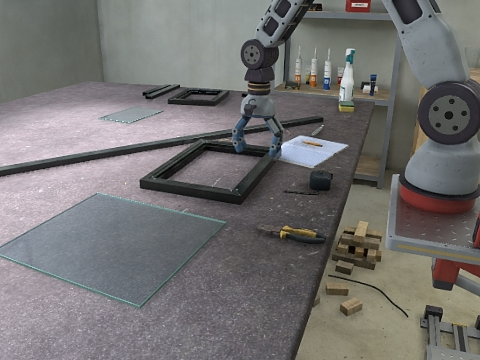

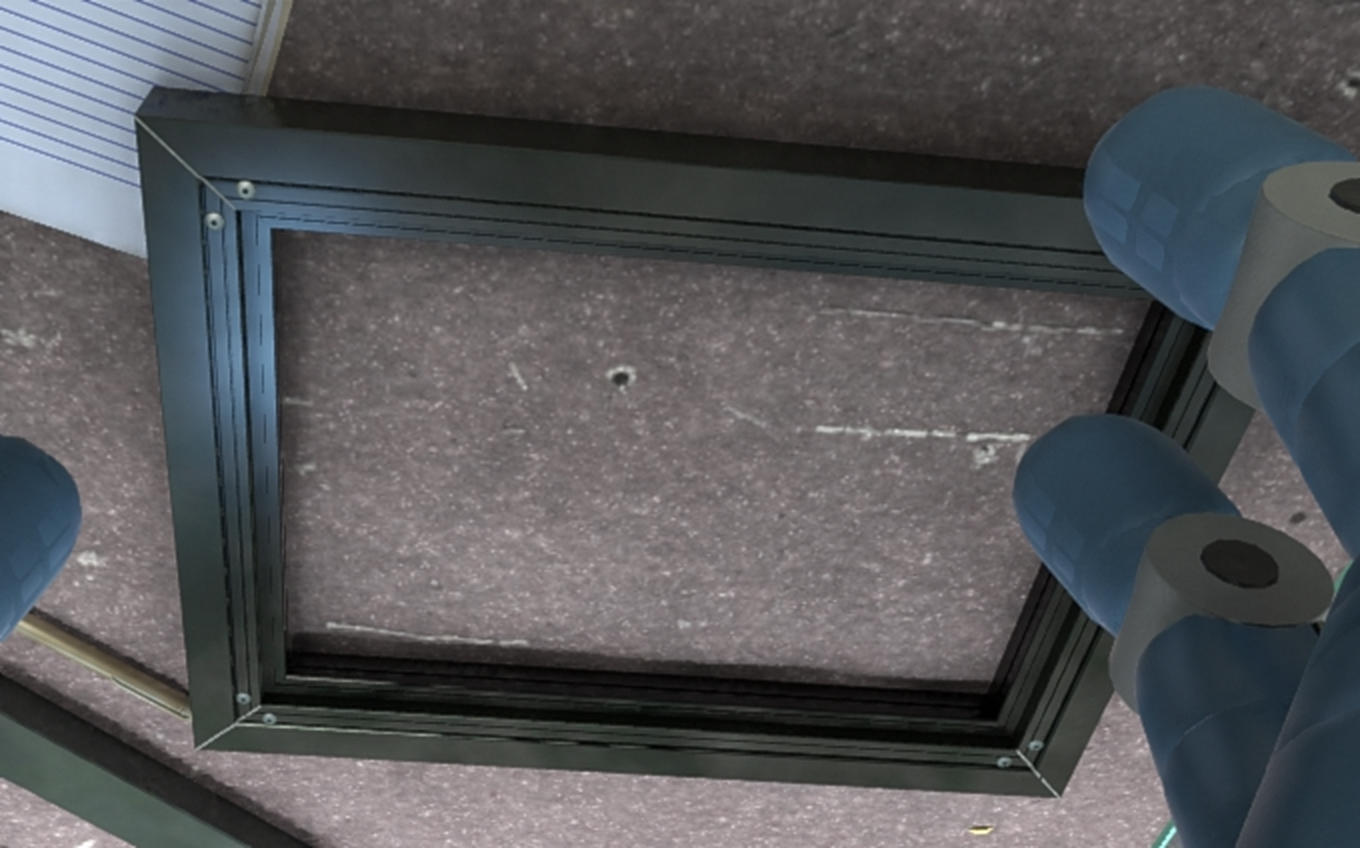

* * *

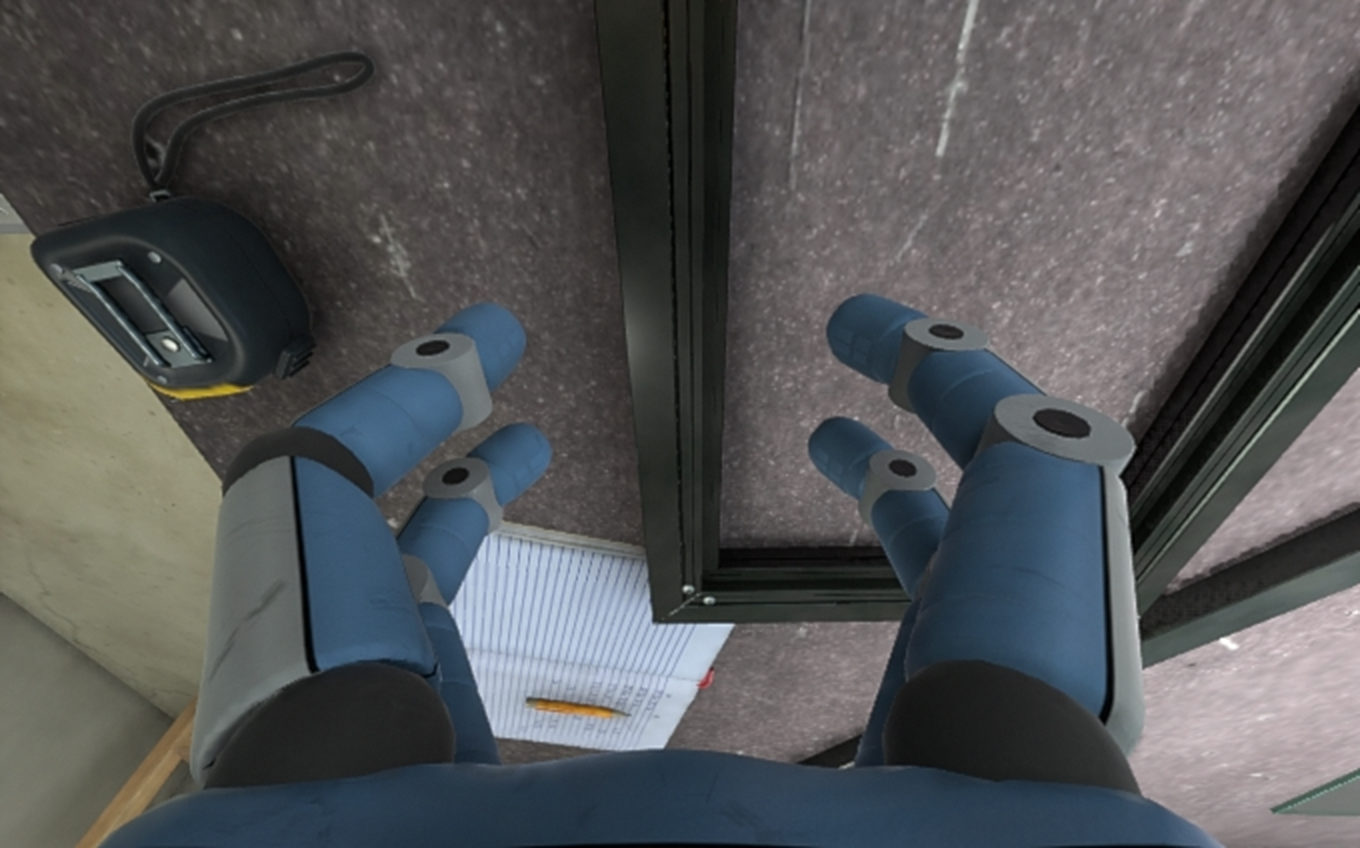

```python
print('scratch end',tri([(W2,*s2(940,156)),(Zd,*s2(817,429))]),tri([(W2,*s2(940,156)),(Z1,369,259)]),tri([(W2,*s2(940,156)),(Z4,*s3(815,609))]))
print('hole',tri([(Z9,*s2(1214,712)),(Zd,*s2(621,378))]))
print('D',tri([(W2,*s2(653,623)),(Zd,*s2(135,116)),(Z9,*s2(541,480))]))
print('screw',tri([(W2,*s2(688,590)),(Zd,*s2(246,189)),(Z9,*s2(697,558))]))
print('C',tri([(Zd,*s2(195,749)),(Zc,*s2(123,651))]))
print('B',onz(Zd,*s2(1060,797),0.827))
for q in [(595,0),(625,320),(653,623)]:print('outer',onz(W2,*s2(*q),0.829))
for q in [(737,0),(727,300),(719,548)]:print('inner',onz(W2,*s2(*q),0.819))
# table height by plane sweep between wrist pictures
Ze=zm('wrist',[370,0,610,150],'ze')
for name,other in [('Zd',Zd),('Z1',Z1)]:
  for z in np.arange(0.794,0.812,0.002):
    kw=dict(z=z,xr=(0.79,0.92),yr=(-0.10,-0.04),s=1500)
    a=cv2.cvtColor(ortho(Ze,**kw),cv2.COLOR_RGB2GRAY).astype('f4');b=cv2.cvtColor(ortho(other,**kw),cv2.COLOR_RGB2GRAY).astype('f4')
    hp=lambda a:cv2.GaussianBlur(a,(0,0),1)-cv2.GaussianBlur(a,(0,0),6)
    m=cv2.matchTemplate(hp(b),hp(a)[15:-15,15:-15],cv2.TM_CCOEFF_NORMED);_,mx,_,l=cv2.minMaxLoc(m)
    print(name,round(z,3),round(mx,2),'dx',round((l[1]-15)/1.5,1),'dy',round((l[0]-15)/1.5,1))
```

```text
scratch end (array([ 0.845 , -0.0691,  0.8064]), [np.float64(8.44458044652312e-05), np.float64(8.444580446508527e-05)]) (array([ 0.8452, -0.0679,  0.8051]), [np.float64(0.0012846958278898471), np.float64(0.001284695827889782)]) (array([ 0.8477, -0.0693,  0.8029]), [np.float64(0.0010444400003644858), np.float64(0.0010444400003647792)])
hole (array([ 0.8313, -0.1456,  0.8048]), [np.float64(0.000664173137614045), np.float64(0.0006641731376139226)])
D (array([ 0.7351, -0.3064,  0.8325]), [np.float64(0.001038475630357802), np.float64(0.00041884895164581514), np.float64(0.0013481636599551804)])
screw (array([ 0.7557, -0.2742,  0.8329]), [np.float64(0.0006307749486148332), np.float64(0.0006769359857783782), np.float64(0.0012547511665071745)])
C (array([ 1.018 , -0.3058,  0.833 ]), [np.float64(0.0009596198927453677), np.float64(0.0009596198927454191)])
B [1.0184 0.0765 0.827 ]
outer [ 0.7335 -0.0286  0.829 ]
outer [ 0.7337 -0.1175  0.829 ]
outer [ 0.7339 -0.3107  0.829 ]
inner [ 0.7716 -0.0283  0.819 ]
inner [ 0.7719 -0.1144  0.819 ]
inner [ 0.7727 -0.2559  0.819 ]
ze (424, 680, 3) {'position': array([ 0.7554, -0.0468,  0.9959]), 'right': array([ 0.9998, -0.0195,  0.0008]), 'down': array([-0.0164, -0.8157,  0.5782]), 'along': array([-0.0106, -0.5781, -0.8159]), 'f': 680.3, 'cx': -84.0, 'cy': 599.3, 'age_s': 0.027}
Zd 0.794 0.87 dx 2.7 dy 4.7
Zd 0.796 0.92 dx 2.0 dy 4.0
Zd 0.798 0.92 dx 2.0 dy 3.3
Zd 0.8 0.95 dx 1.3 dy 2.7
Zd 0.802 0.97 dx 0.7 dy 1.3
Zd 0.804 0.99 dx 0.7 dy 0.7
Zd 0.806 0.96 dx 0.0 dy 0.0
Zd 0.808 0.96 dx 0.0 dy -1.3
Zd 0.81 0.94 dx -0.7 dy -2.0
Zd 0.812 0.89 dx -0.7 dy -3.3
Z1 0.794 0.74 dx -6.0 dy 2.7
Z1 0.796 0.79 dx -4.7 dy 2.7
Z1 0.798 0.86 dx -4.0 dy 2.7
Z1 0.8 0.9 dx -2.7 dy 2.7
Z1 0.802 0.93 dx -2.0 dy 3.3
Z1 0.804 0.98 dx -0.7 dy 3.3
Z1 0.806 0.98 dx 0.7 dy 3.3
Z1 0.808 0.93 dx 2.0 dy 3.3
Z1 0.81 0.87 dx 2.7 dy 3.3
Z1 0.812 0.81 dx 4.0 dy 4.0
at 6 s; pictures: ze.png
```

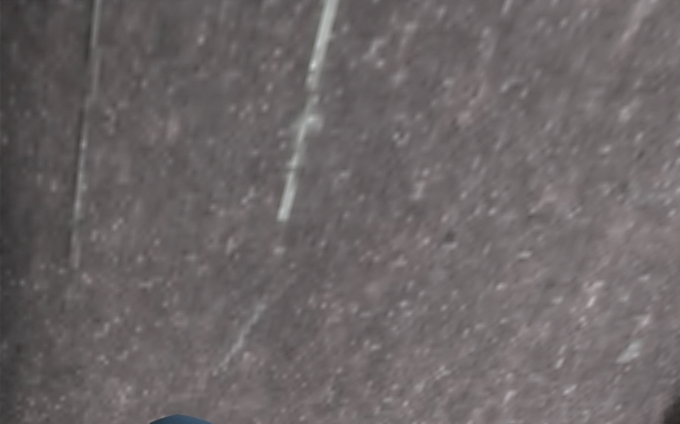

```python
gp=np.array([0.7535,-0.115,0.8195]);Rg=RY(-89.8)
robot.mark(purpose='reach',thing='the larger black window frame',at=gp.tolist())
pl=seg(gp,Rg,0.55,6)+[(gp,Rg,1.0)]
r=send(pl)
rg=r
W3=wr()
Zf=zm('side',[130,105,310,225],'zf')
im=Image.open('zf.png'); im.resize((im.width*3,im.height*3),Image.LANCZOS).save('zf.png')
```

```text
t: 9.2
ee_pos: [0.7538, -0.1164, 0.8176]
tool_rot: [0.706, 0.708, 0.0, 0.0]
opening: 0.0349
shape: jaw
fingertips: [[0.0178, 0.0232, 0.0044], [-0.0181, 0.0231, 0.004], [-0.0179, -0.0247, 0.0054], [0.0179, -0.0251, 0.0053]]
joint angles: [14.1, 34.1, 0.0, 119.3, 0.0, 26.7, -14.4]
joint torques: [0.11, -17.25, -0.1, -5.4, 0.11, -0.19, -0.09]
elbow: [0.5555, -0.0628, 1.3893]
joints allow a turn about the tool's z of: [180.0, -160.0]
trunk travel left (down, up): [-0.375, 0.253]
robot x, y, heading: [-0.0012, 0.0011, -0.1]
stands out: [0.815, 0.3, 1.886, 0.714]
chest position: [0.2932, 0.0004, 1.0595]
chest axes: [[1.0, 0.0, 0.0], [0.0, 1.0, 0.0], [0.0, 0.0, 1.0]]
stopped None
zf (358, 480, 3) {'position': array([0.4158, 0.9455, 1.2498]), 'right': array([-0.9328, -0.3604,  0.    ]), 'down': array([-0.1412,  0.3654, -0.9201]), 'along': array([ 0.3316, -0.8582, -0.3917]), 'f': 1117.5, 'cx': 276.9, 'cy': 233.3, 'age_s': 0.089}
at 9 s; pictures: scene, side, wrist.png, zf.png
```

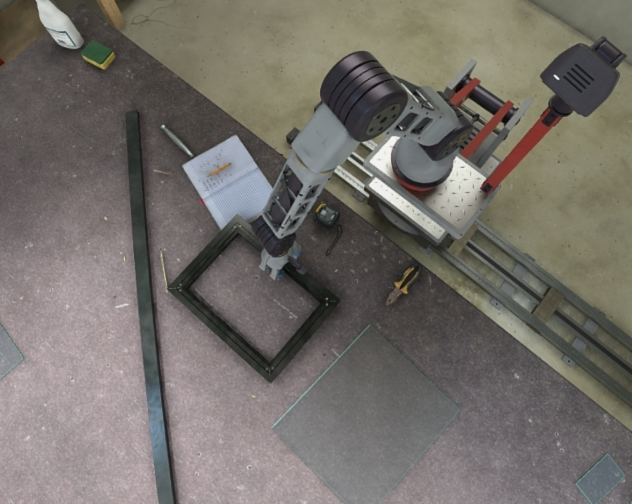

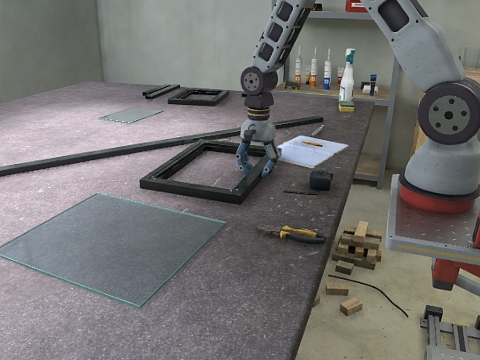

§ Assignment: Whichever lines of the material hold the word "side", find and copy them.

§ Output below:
Zf=zm('side',[130,105,310,225],'zf')
at 9 s; pictures: scene, side, wrist.png, zf.png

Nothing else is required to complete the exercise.